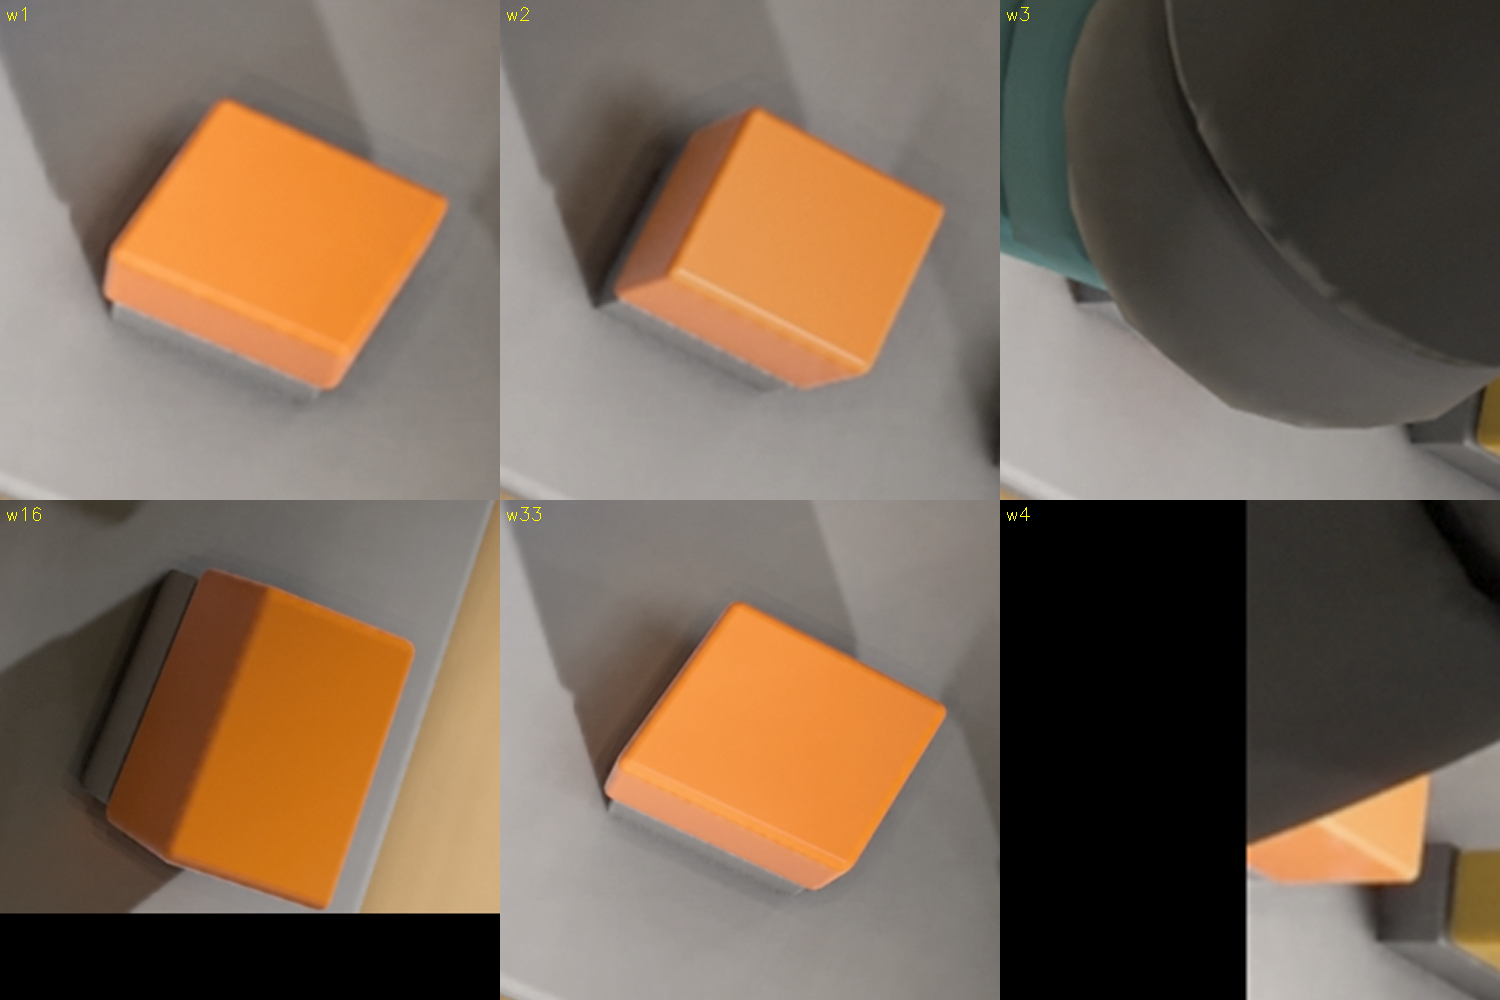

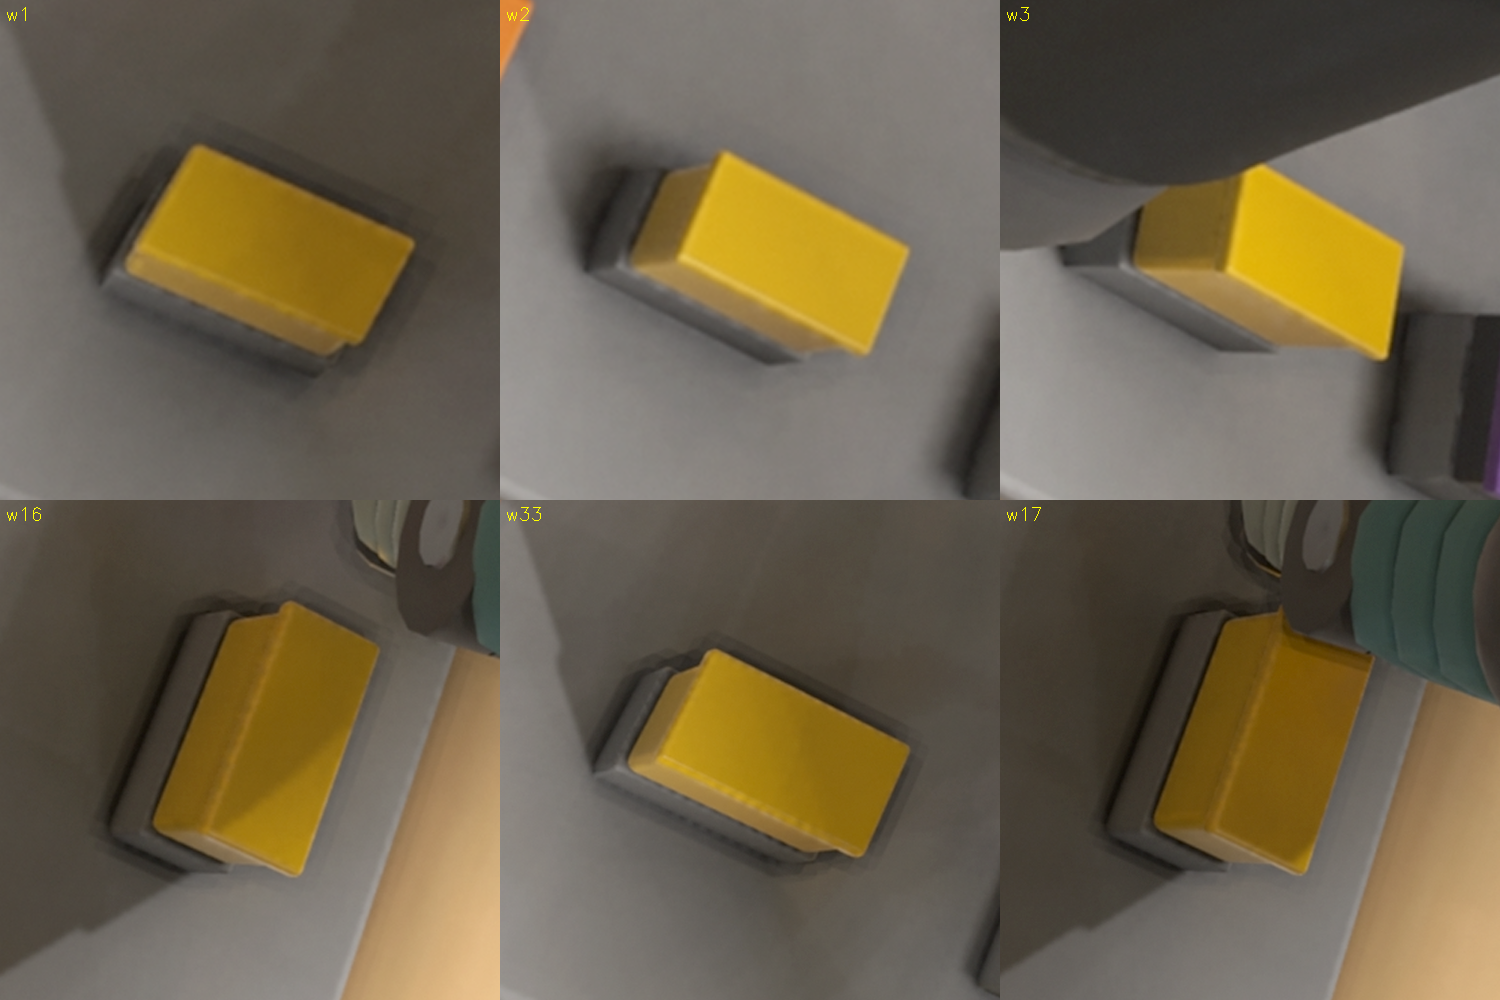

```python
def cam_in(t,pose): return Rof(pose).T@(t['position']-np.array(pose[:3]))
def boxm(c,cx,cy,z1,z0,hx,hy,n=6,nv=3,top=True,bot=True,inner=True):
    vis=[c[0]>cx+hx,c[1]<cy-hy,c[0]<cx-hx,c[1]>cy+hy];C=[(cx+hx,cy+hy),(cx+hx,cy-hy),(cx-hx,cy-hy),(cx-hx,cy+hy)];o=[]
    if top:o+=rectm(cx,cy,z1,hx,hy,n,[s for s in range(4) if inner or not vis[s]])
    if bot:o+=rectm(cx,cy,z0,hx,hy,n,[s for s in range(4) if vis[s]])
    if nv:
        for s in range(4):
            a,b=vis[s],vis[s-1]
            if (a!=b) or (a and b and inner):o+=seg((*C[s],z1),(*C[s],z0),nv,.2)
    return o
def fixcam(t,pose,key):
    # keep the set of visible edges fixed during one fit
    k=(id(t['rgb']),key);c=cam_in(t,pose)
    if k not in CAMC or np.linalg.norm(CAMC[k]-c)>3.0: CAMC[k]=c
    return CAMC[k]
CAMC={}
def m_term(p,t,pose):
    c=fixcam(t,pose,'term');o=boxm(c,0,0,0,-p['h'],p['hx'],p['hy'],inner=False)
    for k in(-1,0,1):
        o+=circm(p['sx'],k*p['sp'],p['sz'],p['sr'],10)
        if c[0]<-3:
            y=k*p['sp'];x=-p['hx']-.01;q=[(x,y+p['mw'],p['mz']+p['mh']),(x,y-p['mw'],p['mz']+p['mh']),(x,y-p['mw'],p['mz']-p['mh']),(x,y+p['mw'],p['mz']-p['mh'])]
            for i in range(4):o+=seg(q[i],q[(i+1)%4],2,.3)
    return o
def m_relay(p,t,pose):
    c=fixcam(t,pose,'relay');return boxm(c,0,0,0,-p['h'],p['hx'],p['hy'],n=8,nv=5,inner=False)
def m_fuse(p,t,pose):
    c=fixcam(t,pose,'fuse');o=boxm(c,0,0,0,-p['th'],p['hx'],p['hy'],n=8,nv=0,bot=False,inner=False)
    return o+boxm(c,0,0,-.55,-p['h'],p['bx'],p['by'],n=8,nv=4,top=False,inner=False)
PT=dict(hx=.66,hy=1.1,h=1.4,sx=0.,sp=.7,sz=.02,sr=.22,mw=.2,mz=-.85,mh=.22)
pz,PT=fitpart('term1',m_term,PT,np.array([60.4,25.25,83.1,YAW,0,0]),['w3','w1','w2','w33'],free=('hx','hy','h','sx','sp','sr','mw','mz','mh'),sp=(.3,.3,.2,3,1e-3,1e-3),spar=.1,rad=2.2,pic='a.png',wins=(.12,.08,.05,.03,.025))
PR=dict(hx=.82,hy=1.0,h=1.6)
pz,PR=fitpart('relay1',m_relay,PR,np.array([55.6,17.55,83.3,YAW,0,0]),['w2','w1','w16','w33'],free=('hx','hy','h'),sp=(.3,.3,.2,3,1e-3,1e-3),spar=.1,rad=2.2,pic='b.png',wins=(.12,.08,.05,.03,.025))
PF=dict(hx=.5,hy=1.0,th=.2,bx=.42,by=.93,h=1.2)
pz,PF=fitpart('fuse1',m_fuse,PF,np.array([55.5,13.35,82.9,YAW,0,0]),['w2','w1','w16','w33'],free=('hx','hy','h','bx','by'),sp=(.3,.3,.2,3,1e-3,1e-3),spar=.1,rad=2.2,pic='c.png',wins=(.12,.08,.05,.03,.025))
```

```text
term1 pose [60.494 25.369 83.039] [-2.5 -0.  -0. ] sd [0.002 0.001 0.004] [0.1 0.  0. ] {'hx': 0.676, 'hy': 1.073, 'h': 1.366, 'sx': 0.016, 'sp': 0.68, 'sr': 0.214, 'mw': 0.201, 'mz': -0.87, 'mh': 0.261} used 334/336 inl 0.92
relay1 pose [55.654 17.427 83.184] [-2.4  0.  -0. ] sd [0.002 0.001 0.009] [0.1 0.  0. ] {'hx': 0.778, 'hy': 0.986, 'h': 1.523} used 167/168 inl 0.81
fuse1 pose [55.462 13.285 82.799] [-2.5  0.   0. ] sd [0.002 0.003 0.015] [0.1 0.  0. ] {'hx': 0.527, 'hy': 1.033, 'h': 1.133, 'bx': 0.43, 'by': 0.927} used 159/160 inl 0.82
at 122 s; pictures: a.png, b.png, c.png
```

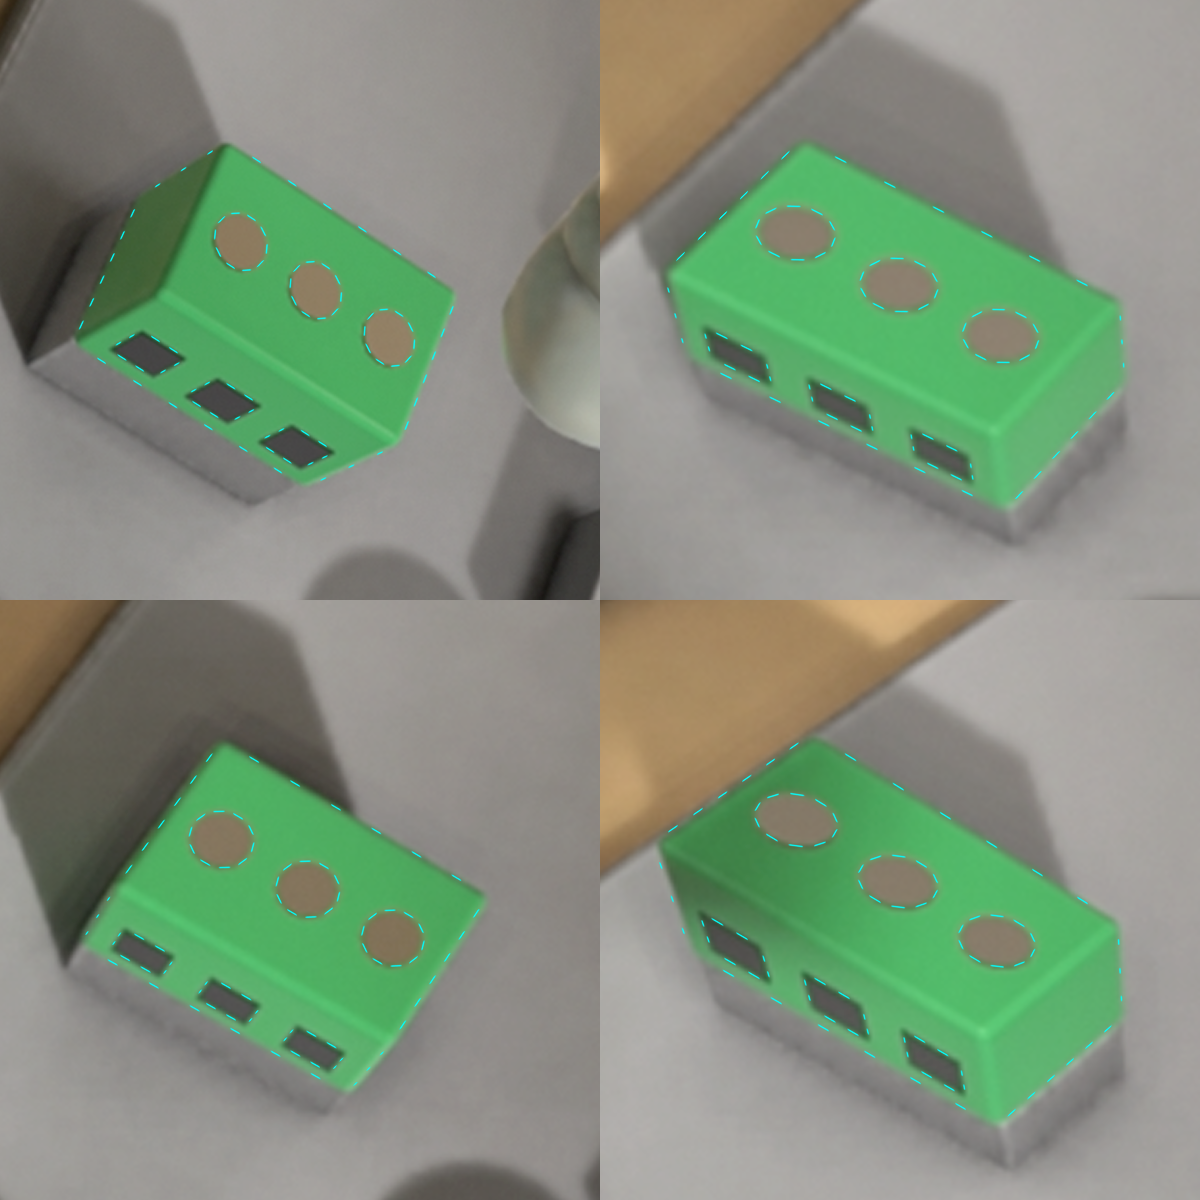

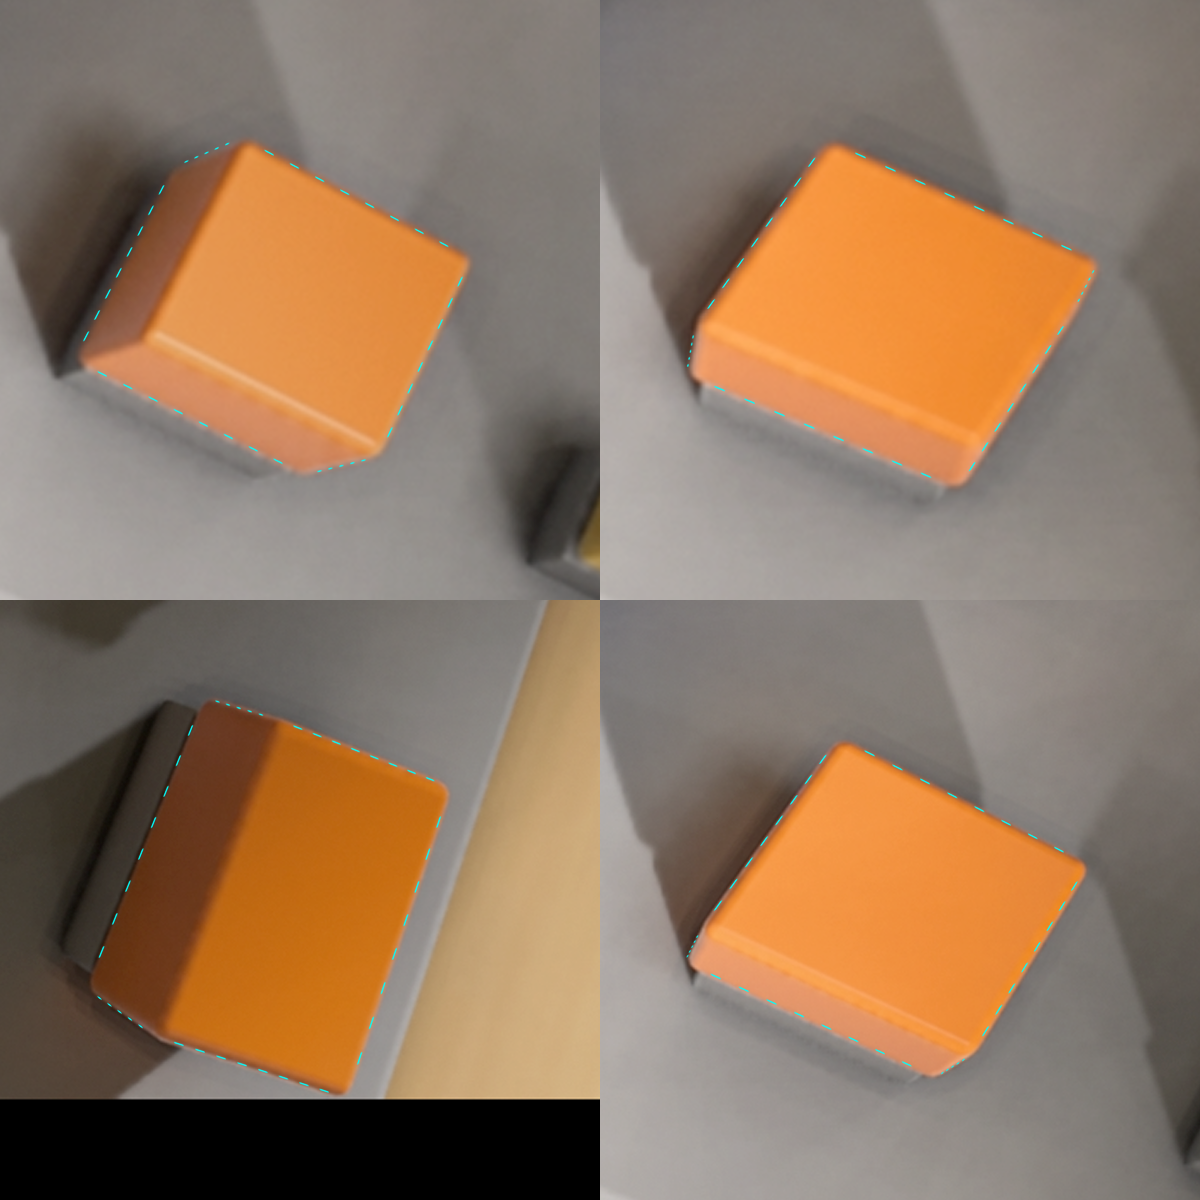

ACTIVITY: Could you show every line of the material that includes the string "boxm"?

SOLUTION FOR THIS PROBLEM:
def boxm(c,cx,cy,z1,z0,hx,hy,n=6,nv=3,top=True,bot=True,inner=True):
    c=fixcam(t,pose,'term');o=boxm(c,0,0,0,-p['h'],p['hx'],p['hy'],inner=False)
    c=fixcam(t,pose,'relay');return boxm(c,0,0,0,-p['h'],p['hx'],p['hy'],n=8,nv=5,inner=False)
    c=fixcam(t,pose,'fuse');o=boxm(c,0,0,0,-p['th'],p['hx'],p['hy'],n=8,nv=0,bot=False,inner=False)
    return o+boxm(c,0,0,-.55,-p['h'],p['bx'],p['by'],n=8,nv=4,top=False,inner=False)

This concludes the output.